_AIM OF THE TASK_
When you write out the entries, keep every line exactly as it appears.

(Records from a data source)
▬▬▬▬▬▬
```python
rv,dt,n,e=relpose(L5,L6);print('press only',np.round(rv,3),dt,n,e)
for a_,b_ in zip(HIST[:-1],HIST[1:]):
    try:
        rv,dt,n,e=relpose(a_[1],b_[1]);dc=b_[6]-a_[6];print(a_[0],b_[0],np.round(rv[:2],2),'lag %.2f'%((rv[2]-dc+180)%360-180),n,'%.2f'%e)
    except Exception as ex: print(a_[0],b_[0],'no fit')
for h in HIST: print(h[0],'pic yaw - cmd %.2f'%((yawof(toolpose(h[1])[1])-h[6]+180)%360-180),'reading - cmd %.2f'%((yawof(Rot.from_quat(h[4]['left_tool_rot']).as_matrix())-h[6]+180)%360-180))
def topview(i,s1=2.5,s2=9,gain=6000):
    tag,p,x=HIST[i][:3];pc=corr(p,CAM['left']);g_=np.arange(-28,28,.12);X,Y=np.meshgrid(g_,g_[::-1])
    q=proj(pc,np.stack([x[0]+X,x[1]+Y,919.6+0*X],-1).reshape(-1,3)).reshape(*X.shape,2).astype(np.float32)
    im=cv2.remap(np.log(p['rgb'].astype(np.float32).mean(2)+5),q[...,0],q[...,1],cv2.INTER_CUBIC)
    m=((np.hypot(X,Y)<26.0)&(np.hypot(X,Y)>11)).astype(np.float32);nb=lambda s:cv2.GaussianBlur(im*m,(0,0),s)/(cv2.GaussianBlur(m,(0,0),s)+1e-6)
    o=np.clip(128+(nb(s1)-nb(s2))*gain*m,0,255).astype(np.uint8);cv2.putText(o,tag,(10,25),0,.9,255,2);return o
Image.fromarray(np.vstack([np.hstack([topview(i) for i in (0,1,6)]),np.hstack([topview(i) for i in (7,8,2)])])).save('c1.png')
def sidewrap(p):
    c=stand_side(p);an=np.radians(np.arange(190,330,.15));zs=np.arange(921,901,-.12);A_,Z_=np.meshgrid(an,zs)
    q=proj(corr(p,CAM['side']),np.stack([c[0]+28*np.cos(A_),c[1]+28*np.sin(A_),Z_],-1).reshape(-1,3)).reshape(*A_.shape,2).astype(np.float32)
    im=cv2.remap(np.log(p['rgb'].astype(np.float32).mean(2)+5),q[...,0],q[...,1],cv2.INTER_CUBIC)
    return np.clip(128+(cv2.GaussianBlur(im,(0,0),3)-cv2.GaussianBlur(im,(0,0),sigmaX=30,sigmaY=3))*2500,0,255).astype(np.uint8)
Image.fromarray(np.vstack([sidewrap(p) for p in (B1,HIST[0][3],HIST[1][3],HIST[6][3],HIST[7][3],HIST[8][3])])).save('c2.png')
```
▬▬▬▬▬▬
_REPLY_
```python
rv,dt,n,e=relpose(L5,L6);print('press only',np.round(rv,3),dt,n,e)
for a_,b_ in zip(HIST[:-1],HIST[1:]):
    try:
        rv,dt,n,e=relpose(a_[1],b_[1]);dc=b_[6]-a_[6];print(a_[0],b_[0],np.round(rv[:2],2),'lag %.2f'%((rv[2]-dc+180)%360-180),n,'%.2f'%e)
    except Exception as ex: print(a_[0],b_[0],'no fit')
for h in HIST: print(h[0],'pic yaw - cmd %.2f'%((yawof(toolpose(h[1])[1])-h[6]+180)%360-180),'reading - cmd %.2f'%((yawof(Rot.from_quat(h[4]['left_tool_rot']).as_matrix())-h[6]+180)%360-180))
def topview(i,s1=2.5,s2=9,gain=6000):
    tag,p,x=HIST[i][:3];pc=corr(p,CAM['left']);g_=np.arange(-28,28,.12);X,Y=np.meshgrid(g_,g_[::-1])
    q=proj(pc,np.stack([x[0]+X,x[1]+Y,919.6+0*X],-1).reshape(-1,3)).reshape(*X.shape,2).astype(np.float32)
    im=cv2.remap(np.log(p['rgb'].astype(np.float32).mean(2)+5),q[...,0],q[...,1],cv2.INTER_CUBIC)
    m=((np.hypot(X,Y)<26.0)&(np.hypot(X,Y)>11)).astype(np.float32);nb=lambda s:cv2.GaussianBlur(im*m,(0,0),s)/(cv2.GaussianBlur(m,(0,0),s)+1e-6)
    o=np.clip(128+(nb(s1)-nb(s2))*gain*m,0,255).astype(np.uint8);cv2.putText(o,tag,(10,25),0,.9,255,2);return o
Image.fromarray(np.vstack([np.hstack([topview(i) for i in (0,1,6)]),np.hstack([topview(i) for i in (7,8,2)])])).save('c1.png')
def sidewrap(p):
    c=stand_side(p);an=np.radians(np.arange(190,330,.15));zs=np.arange(921,901,-.12);A_,Z_=np.meshgrid(an,zs)
    q=proj(corr(p,CAM['side']),np.stack([c[0]+28*np.cos(A_),c[1]+28*np.sin(A_),Z_],-1).reshape(-1,3)).reshape(*A_.shape,2).astype(np.float32)
    im=cv2.remap(np.log(p['rgb'].astype(np.float32).mean(2)+5),q[...,0],q[...,1],cv2.INTER_CUBIC)
    return np.clip(128+(cv2.GaussianBlur(im,(0,0),3)-cv2.GaussianBlur(im,(0,0),sigmaX=30,sigmaY=3))*2500,0,255).astype(np.uint8)
Image.fromarray(np.vstack([sidewrap(p) for p in (B1,HIST[0][3],HIST[1][3],HIST[6][3],HIST[7][3],HIST[8][3])])).save('c2.png')
```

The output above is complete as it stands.